Contrary to our need for control over nature, nakedness can actually be considered as achieving the freedom we desire. Young children teach us that every day. To feel at one with our surroundings is to have a sense of innocence without hiding behind our clothes. It guarantees that others cannot make judgements about who we are according to how we dress, thereby releasing us from the bondage of society and identity. This poses the question of whether we become free by embracing nature rather than trying to control it.

In these pictures we see how nudity achieves this, by removing social identity. Freedom and innocence are attained through vulnerability, whilst it can be considered that the artificial is partly a manifestation of our shame. The inclusion of man-made artefacts within the shots emphasises the contrast between a natural state and the artificial world.

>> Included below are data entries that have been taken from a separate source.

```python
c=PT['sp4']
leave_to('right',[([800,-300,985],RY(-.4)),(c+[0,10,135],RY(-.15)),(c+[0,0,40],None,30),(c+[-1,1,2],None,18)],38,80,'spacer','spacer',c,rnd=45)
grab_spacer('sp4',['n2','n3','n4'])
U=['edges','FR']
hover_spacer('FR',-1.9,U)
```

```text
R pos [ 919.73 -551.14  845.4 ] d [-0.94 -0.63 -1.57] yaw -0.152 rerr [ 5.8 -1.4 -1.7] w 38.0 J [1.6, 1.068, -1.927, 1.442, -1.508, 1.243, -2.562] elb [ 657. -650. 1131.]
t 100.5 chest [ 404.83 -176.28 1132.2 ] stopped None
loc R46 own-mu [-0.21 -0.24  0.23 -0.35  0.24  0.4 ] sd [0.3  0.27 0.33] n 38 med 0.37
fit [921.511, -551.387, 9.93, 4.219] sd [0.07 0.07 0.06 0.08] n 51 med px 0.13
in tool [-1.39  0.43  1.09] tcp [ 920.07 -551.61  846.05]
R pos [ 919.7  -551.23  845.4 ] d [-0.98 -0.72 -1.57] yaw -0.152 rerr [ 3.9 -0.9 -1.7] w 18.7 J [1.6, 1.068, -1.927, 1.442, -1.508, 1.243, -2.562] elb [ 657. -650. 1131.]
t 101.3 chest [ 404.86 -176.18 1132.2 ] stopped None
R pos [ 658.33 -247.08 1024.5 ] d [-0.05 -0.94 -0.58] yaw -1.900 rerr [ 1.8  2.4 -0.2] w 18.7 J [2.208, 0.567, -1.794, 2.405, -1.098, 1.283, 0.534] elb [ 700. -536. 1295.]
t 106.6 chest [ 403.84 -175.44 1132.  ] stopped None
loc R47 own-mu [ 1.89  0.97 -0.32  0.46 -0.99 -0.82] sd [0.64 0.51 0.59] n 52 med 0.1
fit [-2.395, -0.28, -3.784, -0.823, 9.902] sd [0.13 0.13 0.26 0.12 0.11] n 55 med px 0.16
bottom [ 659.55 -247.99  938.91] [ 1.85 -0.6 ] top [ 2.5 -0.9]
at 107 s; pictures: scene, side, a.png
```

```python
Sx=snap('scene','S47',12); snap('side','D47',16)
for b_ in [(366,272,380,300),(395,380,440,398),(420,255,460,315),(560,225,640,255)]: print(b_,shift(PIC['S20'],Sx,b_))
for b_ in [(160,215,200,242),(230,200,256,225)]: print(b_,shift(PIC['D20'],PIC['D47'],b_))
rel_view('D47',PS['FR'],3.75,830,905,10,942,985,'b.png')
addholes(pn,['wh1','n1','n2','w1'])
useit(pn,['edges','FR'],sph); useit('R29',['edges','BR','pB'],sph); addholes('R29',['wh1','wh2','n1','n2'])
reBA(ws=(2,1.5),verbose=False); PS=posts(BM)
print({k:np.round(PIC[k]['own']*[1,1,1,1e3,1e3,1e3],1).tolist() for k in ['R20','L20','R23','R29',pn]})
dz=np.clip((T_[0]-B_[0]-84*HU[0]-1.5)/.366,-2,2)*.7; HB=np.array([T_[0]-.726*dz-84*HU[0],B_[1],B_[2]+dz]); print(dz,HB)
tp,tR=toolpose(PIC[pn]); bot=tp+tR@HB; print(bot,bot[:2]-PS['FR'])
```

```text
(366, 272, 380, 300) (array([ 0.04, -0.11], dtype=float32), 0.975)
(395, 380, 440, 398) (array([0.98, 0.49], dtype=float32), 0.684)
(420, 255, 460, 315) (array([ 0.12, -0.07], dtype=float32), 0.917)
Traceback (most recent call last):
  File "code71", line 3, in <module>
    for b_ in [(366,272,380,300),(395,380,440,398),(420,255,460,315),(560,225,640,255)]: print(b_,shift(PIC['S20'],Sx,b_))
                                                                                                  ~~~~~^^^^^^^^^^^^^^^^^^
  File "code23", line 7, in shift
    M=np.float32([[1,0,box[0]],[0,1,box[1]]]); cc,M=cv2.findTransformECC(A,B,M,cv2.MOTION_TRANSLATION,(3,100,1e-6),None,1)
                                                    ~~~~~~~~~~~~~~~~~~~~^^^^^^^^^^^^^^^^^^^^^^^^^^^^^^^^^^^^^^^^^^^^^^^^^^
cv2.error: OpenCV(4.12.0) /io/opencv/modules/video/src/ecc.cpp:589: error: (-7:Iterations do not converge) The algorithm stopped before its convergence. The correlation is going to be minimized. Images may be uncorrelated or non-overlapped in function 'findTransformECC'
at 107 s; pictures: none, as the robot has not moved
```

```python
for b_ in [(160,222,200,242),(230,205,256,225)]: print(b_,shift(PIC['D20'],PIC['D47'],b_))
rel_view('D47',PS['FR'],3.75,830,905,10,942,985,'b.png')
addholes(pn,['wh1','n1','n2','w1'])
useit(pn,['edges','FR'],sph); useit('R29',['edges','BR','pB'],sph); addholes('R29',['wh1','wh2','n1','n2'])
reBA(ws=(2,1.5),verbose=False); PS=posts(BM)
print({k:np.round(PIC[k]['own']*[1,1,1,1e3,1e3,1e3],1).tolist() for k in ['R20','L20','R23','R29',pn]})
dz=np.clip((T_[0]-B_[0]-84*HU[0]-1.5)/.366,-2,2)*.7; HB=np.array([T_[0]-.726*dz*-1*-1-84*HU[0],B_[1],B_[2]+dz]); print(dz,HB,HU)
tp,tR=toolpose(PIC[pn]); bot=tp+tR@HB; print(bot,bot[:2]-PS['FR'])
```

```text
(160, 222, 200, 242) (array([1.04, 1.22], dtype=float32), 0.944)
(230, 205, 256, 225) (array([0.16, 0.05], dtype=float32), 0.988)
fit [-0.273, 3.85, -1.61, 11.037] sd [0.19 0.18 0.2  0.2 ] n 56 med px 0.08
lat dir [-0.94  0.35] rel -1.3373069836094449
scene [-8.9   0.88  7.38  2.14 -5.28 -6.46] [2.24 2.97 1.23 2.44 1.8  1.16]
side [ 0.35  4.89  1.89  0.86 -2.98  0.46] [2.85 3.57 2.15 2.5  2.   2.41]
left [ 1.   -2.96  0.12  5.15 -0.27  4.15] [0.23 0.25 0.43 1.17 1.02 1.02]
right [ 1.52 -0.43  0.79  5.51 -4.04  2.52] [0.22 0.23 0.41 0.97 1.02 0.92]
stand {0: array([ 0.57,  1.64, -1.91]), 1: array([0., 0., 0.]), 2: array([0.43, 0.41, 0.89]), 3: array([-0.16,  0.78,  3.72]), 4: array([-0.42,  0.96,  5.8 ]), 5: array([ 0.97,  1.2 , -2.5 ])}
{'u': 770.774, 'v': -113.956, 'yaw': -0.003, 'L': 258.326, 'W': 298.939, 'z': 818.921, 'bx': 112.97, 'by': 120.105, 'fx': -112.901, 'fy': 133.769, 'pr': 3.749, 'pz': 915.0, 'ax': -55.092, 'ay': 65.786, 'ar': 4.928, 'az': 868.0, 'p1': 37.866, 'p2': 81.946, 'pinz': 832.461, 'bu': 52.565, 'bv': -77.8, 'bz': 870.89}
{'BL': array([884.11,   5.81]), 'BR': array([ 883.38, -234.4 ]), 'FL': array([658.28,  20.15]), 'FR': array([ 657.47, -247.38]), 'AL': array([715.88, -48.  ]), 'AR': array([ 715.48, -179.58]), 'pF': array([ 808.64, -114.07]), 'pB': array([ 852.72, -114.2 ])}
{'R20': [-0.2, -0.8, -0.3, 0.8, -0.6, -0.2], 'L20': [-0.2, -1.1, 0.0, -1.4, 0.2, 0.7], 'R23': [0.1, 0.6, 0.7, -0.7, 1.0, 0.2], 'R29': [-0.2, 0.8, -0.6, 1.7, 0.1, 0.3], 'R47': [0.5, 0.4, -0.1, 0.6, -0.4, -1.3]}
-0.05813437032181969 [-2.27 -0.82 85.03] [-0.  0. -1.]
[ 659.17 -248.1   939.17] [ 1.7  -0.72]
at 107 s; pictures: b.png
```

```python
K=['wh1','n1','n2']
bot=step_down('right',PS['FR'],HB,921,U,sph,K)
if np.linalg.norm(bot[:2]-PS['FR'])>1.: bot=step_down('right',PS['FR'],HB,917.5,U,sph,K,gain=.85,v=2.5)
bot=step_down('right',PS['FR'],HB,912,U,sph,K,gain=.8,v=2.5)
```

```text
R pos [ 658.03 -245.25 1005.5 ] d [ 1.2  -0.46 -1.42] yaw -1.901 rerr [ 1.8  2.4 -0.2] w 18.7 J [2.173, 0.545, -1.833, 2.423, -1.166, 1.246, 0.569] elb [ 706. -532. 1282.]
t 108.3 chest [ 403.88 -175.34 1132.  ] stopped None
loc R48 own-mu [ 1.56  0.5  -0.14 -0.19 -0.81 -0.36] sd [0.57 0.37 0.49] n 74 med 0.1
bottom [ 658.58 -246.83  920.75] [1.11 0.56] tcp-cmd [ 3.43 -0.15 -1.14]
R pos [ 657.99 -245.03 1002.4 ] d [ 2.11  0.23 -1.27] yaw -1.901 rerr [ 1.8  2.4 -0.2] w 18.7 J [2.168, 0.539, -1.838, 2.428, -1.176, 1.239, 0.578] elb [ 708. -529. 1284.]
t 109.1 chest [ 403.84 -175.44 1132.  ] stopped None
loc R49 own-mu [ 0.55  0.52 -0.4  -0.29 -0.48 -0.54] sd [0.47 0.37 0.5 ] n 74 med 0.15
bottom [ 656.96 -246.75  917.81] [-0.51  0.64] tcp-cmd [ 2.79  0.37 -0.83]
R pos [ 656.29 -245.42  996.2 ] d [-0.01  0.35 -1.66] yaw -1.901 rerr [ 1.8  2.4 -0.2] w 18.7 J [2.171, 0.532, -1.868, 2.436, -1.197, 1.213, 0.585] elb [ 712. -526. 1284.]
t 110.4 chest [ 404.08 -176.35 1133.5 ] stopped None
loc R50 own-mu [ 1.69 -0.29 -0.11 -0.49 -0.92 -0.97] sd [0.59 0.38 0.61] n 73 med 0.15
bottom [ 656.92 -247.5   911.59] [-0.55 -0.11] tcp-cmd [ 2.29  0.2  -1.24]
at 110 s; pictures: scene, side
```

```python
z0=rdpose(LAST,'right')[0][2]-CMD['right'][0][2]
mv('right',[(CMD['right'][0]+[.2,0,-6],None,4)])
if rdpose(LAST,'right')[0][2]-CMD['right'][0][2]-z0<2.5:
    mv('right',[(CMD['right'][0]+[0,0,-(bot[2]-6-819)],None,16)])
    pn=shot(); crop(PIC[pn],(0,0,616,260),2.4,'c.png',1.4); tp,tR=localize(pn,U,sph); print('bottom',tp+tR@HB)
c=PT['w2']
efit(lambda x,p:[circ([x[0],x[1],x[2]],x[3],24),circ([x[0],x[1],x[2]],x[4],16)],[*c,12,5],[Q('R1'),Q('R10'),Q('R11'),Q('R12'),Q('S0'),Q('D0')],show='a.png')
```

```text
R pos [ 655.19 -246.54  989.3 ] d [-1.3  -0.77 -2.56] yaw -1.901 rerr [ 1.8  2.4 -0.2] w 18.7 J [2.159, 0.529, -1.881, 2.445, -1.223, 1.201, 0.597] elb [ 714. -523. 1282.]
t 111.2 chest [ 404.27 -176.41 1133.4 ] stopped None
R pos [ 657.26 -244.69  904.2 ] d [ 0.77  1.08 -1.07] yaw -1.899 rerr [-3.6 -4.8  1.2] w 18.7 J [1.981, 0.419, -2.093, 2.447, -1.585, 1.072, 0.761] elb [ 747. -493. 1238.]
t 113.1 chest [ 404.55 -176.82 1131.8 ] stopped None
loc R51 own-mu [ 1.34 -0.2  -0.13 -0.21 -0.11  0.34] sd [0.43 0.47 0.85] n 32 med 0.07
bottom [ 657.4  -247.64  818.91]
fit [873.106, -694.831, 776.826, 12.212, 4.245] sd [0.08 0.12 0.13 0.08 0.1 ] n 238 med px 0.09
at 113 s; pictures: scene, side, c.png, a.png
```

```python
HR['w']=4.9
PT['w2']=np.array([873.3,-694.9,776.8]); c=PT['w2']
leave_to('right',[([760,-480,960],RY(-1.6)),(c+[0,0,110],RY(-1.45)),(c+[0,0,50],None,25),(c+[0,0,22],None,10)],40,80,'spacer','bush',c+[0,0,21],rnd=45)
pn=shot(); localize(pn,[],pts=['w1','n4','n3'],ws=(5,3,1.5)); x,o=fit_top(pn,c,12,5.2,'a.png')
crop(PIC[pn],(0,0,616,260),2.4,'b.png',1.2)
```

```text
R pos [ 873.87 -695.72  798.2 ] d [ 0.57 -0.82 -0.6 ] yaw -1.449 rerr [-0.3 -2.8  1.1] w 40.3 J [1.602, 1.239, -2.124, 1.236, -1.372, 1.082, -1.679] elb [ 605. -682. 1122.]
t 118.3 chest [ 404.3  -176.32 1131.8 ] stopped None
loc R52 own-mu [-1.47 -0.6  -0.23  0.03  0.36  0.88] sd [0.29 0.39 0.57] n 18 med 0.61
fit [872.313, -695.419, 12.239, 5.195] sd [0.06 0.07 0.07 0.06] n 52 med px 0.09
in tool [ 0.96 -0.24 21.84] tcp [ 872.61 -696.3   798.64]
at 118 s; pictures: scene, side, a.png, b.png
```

A telecommunications specialist riding the metal statue of a horse; an event manager on his motor bike; a social worker with a plastic sword; a Ph. D. student of Science of Management measuring his strength against nature whilst wearing running shoes; a trainee nurse and a diet chef walking along Bahnhofstrasse, Zurich, with suitcases containing their clothes; all highlight the irony of humankind’s pursuit of freedom through conflict with nature.

Furthermore, the tattoos of an underwear designer echoed by the ‘tattoos’ of industry around her; a theologian above the architecture of the city; and a biology student watering the graves of the dead, illustrate how our need to impose human order onto the chaos of nature goes beyond our everyday life. It is engrained in our urban environment, our past and evolution, as well as our collective psyche.